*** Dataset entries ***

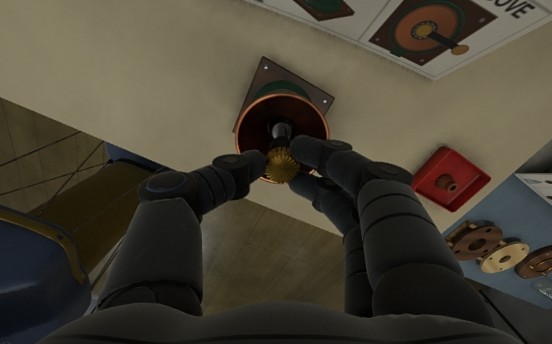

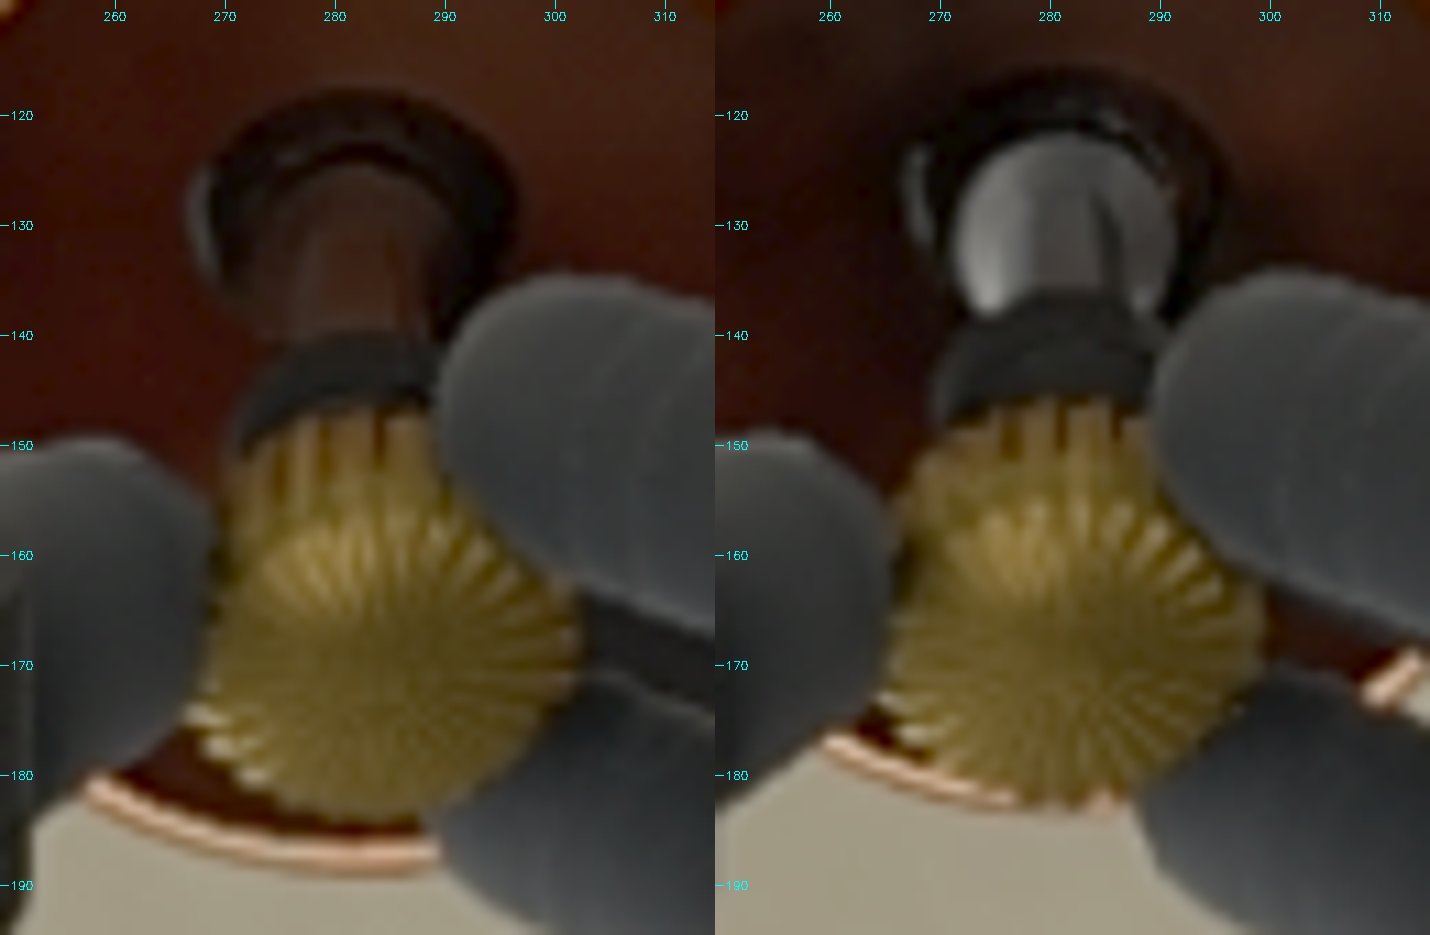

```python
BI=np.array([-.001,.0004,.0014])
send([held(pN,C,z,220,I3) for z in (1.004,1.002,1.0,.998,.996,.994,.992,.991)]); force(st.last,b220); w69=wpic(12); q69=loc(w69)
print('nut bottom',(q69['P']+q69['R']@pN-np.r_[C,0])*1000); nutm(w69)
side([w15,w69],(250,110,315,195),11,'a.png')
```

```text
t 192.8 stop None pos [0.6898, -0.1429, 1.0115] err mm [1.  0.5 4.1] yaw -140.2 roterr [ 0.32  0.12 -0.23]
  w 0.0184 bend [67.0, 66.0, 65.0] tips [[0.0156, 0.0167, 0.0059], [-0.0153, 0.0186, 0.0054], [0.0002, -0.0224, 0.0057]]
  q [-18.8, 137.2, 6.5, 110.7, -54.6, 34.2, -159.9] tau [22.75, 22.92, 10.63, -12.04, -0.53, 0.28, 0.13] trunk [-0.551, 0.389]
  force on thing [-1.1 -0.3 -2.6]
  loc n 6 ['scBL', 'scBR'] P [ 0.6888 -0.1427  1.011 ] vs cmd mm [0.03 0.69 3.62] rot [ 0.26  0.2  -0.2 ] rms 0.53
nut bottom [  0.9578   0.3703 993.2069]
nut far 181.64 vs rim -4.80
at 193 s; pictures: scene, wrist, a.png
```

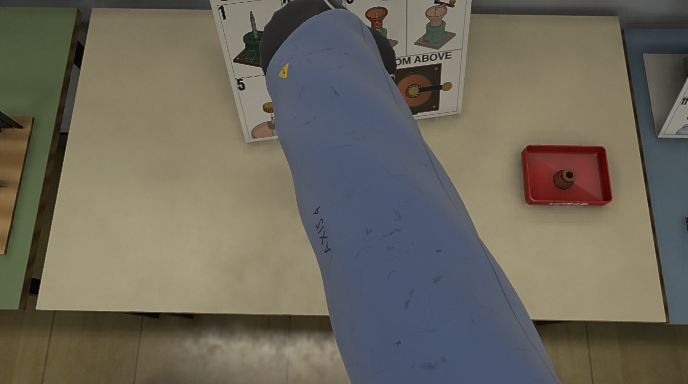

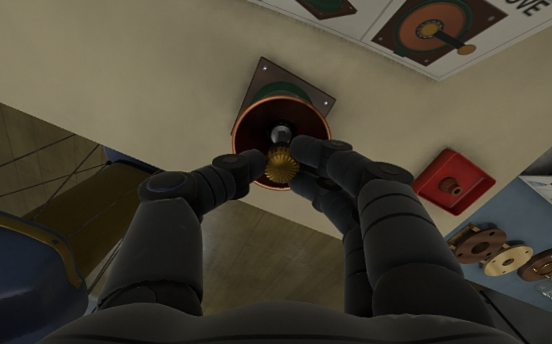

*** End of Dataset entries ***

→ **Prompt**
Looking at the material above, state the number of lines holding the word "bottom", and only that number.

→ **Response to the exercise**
2